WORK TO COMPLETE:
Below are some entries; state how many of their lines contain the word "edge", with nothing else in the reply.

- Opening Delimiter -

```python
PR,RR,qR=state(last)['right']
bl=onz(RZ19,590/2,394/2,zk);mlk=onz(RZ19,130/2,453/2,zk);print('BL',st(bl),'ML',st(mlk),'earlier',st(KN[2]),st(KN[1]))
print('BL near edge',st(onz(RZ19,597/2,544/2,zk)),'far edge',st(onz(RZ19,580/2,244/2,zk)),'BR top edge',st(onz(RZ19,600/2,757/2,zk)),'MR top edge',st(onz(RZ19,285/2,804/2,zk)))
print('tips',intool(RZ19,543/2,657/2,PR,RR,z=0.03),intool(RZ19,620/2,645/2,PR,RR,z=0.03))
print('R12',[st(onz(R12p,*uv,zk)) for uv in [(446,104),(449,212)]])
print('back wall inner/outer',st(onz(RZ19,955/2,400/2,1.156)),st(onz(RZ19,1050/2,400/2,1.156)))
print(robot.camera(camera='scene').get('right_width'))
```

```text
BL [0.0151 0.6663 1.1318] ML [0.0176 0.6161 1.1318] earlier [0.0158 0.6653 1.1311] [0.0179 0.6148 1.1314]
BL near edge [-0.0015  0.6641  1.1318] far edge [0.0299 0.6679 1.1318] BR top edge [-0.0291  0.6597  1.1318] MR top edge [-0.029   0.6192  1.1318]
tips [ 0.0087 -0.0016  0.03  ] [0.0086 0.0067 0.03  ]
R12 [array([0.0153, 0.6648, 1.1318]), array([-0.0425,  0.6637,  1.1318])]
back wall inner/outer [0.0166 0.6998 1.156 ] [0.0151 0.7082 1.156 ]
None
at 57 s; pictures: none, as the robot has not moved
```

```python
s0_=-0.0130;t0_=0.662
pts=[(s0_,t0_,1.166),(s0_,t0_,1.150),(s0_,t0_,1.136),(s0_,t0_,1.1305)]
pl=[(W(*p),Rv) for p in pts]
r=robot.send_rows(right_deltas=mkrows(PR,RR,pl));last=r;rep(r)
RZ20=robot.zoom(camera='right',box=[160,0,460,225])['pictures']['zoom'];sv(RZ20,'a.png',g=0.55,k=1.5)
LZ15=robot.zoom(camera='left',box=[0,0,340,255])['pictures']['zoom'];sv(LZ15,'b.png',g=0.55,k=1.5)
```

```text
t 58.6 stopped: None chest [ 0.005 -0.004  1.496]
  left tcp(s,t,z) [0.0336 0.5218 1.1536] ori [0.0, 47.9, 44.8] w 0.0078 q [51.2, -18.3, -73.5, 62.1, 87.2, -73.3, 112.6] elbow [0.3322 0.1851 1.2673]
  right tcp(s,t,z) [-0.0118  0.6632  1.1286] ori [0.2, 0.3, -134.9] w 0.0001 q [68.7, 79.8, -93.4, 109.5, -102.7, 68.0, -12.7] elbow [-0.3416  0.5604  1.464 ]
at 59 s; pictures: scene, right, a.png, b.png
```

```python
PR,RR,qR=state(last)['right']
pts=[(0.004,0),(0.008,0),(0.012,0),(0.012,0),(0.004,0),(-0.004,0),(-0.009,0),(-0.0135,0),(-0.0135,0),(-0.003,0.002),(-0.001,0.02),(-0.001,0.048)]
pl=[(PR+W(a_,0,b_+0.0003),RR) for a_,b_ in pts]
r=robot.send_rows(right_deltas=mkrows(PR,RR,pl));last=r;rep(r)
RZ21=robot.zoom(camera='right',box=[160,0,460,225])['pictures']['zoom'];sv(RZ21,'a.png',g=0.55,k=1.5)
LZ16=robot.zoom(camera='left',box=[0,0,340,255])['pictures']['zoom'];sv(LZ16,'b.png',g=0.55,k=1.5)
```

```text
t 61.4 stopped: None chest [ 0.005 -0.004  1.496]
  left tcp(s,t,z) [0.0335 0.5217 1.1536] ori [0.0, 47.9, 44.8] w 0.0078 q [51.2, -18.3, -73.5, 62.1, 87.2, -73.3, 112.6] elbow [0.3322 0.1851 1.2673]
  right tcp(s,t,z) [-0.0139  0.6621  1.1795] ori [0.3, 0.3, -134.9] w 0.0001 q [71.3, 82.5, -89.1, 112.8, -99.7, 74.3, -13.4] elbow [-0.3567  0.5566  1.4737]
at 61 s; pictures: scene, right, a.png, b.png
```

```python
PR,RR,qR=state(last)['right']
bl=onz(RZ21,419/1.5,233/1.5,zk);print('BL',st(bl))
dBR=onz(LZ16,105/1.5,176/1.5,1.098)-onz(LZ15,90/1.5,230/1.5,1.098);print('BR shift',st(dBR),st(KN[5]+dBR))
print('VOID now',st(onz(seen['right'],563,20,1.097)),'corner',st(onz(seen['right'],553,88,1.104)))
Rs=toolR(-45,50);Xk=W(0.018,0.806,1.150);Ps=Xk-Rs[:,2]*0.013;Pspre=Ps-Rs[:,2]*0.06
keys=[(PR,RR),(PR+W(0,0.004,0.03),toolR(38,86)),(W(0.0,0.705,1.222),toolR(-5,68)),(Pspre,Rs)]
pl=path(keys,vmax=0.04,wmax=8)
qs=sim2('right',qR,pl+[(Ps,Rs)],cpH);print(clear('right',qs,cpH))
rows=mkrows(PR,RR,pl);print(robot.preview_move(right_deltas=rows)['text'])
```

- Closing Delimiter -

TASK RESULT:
2